My place of employment deals with criminals, people who steal and rape and kill as needed to meet their immediate needs. Unfortunately, when you deal a lot with criminals, you pick up something of their nature. I can see that happening in the investigators and the assistant prosecutors, the “front line” people. I can understand when a police investigator goes into the tough guy routine, but it upsets me when I see the lawyers picking up those nasty habits. Lawyers, in theory, are supposed to devote their lives to the ideals of law, which are key components of civilization. You’d think they would go out of their way to be civilized – you know, the bow-tie kind of lawyer, the old-fashioned guy or lady who believed in the ultimate redemptive quality of practicing law and practicing it well. But no, many of our assistant prosecutors go around swearing and cursing and taking on threatening postures, just like their police investigator friends. It’s especially nauseating to me when the women do it – partly because of my old fashioned notion of women being the kinder and gentler side of the human race, but also because when women put on the tough-guy facade, they tend to overdo it (at least in my office).

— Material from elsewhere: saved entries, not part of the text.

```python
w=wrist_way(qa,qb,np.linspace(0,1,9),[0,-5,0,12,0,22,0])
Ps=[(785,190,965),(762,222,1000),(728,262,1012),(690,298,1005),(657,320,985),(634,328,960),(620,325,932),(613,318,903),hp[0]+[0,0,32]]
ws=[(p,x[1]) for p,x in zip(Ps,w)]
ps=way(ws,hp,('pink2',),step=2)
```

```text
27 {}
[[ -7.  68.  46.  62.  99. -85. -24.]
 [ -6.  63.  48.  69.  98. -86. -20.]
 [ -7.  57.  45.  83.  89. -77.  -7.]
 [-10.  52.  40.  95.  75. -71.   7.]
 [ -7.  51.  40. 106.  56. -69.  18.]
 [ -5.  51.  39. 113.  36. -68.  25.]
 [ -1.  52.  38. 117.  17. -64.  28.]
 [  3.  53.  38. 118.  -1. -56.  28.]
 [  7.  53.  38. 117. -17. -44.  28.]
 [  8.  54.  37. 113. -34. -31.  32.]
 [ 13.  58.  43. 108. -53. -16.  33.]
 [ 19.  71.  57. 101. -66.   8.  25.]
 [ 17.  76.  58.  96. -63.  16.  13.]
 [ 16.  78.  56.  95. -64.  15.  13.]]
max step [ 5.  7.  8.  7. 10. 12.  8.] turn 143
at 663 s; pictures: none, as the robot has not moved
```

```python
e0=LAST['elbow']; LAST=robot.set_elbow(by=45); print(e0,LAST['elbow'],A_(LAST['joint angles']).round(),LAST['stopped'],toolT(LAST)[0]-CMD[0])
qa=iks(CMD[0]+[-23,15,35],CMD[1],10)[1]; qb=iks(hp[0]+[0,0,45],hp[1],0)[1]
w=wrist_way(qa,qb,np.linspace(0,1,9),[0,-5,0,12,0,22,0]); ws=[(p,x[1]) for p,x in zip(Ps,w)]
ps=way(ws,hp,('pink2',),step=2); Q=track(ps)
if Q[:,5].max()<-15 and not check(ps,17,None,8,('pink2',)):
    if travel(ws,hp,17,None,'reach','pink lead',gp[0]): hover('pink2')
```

I had to help a couple of assistant prosecutors with a press release after a big drug bust the other day. One of them was Terri, who is a head honcho over the “tough crime” units (homicide, narcotics, etc.). Terri is actually a rather nice and decent woman at heart. But when she starts dealing with a case, she starts using the F-word over and over. While talking with some cops as we were trying to get the facts straight for the press release, I heard her talking about a “cluster f—“. I didn’t even want to know what that was about.
Well, it took a bit of back and forth until we got the facts straight about how much cocaine and heroin were seized. Everyone seemed to have a different number, and the numbers didn’t always refer to the same measurements; sometimes we were told that there were so many grams of something, sometimes it was in “decks”, sometimes in “bricks”. And then there was confusion about what was taken in the immediate seizure, and how much came during the “rip” (removed from the person of those who were taken into custody).
Right at the point when the confusion was reaching its peak, Terri stopped her cursing and said, to everyone and no one in particular, “oh yea, figuring out how many decks are in a brick, this is why I went to law school nights”. Actually, that comment made me feel better. I found her frustration to be a hopeful thing. Deep down inside, Terri still held within her the ideal of civilization. THAT is why she went to law school nights. She still had some soul left.
We got the press release out OK. And I went home thinking about the refrain verse from Train’s Calling All Angels: “I won’t give up if you don’t give up”.